Monday, March 01, 2010

Putting Reconciliation in Context

Ezra Klein, the wiz wonk from the Washington Post/Newsweek, made an important point about the process being contemplated through reconciliation for the House and Senate healthcare bills, which he termed “micro-reconciliation.” That is, essentially reconciling both bills by making minor tweaks, as suggested by the President, contained in the 11 pages posted by the White House.

That is exactly what the reconciliation process is intended to in this instance: to reconcile the two bills passed in the House and Senate without drafting an entire new bill. The Senate bill has already passed with a 60-vote supermajority, and the House needs to pass it with 216 votes. According to Sara Rosenbaum, chair of the Department of Health Policy at George Washington University, “the way in which virtually all of health reform, with very, very limited exceptions, has happened over the past 30 years has been the reconciliation process.”

A History Of Reconciliation -- from an NPR (National Public Radio) report:

For 30 years, major changes to health care laws have passed via the budget reconciliation process. Here are a few examples:

1982 — TEFRA: The Tax Equity and Fiscal Responsibility Act first opened Medicare to HMOs

1986 — COBRA: The Consolidated Omnibus Budget Reconciliation Act allowed people who were laid off to keep their health coverage, and stopped hospitals from dumping ER patients unable to pay for their care

1987 — OBRA '87: Added nursing home protection rules to Medicare and Medicaid, created no-fault vaccine injury compensation program

1989 — OBRA '89: Overhauled doctor payment system for Medicare, created new federal agency on research and quality of care

1990 — OBRA '90: Added cancer screenings to Medicare, required providers to notify patients about advance directives and living wills, expanded Medicaid to all kids living below poverty level, required drug companies to provide discounts to Medicaid

1993 — OBRA '93: created federal vaccine funding for all children

1996 — Welfare Reform: Separated Medicaid from welfare

1997 — BBA: The Balanced Budget Act created the state-federal childrens' health program called CHIP

2005 — DRA: The Deficit Reduction Act reduced Medicaid spending, allowed parents of disabled children to buy into Medicaid
Of course, Fox viewers wouldn’t have an earthly clue about this. After all, NPR is to Fox “News” what the New York Times is to National Enquirer. Which is why Fox viewers are generally referred to in polling parlance as “low-information voters.”
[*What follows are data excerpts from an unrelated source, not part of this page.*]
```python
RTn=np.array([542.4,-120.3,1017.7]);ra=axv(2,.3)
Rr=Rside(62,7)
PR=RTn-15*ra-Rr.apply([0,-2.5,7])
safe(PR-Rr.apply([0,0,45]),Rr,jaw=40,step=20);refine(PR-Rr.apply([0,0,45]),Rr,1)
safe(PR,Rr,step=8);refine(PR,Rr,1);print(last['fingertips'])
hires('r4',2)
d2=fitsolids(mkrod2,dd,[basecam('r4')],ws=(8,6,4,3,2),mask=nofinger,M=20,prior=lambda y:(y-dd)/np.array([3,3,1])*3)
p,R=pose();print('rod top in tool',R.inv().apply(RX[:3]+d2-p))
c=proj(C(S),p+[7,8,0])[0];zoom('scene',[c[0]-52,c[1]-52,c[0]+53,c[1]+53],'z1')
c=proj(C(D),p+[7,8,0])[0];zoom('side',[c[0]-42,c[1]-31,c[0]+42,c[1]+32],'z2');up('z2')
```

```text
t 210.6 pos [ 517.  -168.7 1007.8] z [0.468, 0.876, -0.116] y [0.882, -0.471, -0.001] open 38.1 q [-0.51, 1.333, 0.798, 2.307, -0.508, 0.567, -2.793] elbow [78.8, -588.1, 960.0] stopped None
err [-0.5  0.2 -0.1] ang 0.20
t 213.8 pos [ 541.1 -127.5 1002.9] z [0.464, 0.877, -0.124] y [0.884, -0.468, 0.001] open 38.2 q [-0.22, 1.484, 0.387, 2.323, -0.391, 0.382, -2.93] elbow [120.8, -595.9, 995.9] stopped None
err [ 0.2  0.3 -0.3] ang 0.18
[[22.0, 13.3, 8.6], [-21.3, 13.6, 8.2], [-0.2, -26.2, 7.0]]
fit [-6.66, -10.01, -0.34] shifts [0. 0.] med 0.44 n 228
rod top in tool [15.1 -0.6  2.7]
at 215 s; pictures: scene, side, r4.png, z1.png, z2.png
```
So when Senator Lamar Alexander stated that reconciliation would be a “political Kamikaze mission” for the Democrats, his rapturous apocalyptic warning rings hollow indeed. Particularly, considering that Senator Lamar “the hypocrite” Alexander has himself voted for reconciliation four times on Republican agenda items. Next, the Republicans mischaracterize reconciliation (see above) as a “nuclear option” (yeah, right) to “ram/or jam through” healthcare reform that has been debated for the past 13 months and passed with a supermajority in the Senate and a sizable majority in the House.

Enough is enough. It is time for Republicans to step aside, stop obstructing the will of the majority, and allow an up-or-down vote on healthcare reform. As for Senator Alexander, he doth protest too much. If the Republicans really believe passing this bill is the equivalent of a “political Kamikaze mission” for Democrats, why are they being so nice as to counsel their opponents against it? Knowing the Republican MO, if they really really believe this “political Kamikaze” crap, they would be encouraging the Democrats.